On modern AMD servers, amd-pstate uses CPPC and supports finer-grain performance control than legacy ACPI P-states. The Linux kernel documentation also exposes useful landmarks such as:

  • highest_perf
  • nominal_perf
  • lowest_nonlinear_perf
  • min_freq

This matters because the performance drop is not always proportional to the requested cap: memory-bound workloads often remain insensitive until the control point falls below the non-linear knee.

Intel CPUs

intel_pstate does not generally expose a full public frequency table. Without HWP, the driver’s utilization callback does not run more often than every 10 ms.
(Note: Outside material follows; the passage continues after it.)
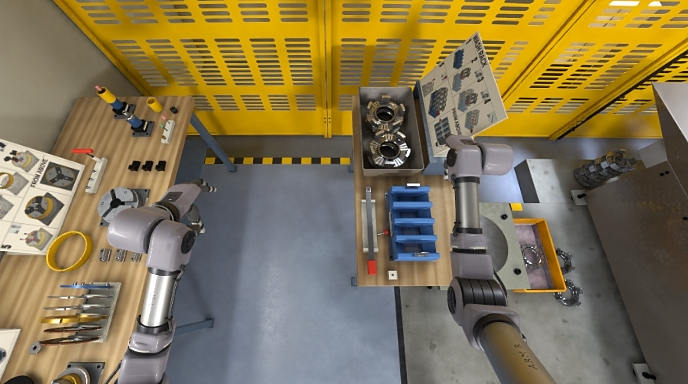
So the simulator does not assume that all Intel server parts expose a clean public list of “frequency slices”. Instead, it models:

  • a continuous requested performance state,
  • optional quantization when the runtime actually exposes a table,
  • driver update and cap-application delay.

RAPL / average power caps

For CPUs, Joulie models average package power caps, not instantaneous power clipping. Requested caps are clamped to the available hardware range and translated into an attainable performance state with a time constant.

5.4 CPU slowdown model

CPU slowdown depends on workload class:

  • compute-bound: throughput tracks the effective performance/frequency state closely
  • memory-bound: throughput degrades more slowly until the requested point crosses the non-linear knee
  • mixed: weighted blend

This means the same DVFS/RAPL action can produce different throughput changes depending on workload characteristics.

5.5 CPU control dynamics, telemetry windows, and thermal state

Joulie now treats CPU control as a time-dependent loop, not as an instantaneous jump from one idealized state to another.

Cap application dynamics

Requested CPU package caps settle toward their target with a first-order time constant:

Cap_applied(t + dt) = Cap_applied(t) + (Cap_target - Cap_applied) * dt / tau_cap

where tau_cap is configured by cpuCapApplyTauMs.

This better matches how real CPU package-power control behaves in practice:

  • power limits are average-power constraints, not instantaneous clipping
  • the final frequency/performance state is reached through firmware and scheduler feedback loops
  • short transients may therefore look quite different from steady state

This is also consistent with recent public work on Intel RAPL behavior, which reports platform-dependent settling times ranging from sub-second to multi-second behavior and shows that the effective response depends on workload type, not only on the configured limit (see [R28] in References).

Telemetry windows

The simulator also exports an averaged CPU power signal, using cpuTelemetryWindowMs, in addition to the underlying instantaneous modeled power.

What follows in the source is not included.